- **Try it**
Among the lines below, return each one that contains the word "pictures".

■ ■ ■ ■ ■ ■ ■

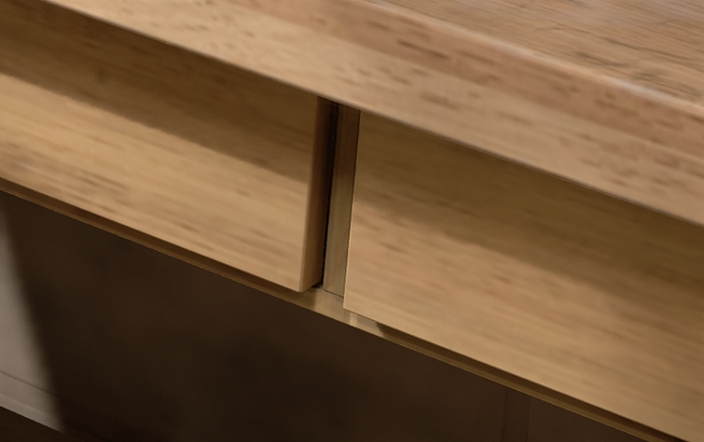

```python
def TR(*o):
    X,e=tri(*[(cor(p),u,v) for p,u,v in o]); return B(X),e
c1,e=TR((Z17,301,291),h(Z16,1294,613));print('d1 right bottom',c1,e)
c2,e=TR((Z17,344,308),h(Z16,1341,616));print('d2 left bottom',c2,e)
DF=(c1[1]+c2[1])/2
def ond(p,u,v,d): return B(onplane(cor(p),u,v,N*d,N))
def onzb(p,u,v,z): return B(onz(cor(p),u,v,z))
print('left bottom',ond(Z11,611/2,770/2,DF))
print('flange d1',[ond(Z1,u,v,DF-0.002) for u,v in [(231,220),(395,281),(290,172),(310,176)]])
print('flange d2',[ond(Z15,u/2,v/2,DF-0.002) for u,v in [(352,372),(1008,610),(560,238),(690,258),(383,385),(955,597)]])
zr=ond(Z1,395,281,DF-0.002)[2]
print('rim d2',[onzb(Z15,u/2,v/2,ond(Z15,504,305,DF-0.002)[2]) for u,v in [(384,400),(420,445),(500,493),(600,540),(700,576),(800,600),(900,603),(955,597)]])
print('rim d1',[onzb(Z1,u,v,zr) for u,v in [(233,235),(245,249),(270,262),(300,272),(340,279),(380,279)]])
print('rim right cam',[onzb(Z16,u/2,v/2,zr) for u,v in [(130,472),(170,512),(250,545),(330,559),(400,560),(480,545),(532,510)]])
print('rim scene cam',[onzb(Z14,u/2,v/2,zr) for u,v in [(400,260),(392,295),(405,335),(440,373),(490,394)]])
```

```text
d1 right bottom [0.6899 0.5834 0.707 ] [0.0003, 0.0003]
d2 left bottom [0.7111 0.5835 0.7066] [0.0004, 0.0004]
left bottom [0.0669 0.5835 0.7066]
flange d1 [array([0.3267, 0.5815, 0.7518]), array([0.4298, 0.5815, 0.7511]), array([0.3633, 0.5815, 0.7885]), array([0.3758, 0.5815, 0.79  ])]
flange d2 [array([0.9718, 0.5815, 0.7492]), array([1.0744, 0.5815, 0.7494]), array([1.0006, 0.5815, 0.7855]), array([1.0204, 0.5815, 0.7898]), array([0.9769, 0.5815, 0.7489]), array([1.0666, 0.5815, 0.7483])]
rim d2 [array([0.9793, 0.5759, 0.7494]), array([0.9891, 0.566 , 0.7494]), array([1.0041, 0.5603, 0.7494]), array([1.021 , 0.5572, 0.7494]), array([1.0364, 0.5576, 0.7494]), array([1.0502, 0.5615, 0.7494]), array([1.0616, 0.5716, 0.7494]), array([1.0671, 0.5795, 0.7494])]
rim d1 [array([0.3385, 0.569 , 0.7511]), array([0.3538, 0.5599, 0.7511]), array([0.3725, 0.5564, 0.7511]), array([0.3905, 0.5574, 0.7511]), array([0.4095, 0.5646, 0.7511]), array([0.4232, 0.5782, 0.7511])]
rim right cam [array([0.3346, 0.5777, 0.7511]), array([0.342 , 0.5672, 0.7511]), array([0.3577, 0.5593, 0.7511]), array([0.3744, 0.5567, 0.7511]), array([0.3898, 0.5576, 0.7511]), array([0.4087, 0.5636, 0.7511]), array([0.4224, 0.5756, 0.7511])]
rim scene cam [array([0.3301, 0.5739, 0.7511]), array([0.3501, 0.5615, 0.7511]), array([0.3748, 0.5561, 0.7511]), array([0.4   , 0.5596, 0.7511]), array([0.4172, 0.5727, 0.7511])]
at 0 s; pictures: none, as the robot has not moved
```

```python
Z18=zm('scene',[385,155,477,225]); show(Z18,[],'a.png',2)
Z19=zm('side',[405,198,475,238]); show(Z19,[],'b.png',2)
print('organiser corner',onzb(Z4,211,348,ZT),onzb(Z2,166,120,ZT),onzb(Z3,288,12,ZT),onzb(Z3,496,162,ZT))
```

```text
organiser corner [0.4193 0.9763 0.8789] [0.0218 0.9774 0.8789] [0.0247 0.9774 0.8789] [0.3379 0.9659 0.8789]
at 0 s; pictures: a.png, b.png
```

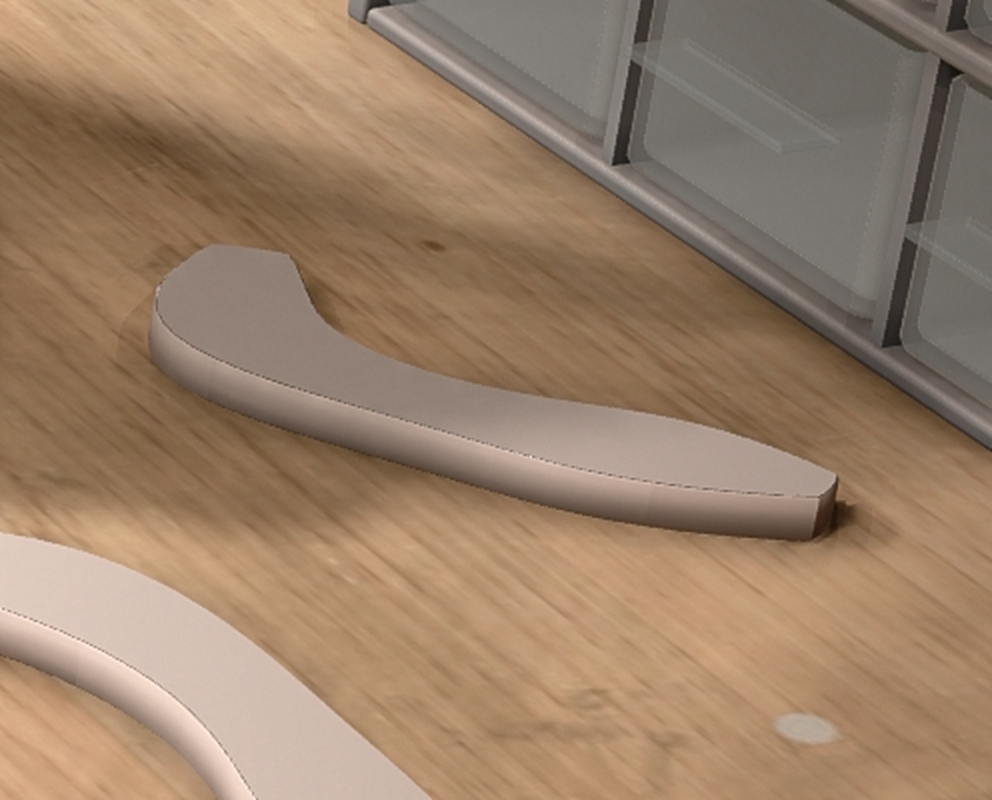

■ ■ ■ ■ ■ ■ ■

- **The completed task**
at 0 s; pictures: none, as the robot has not moved
at 0 s; pictures: a.png, b.png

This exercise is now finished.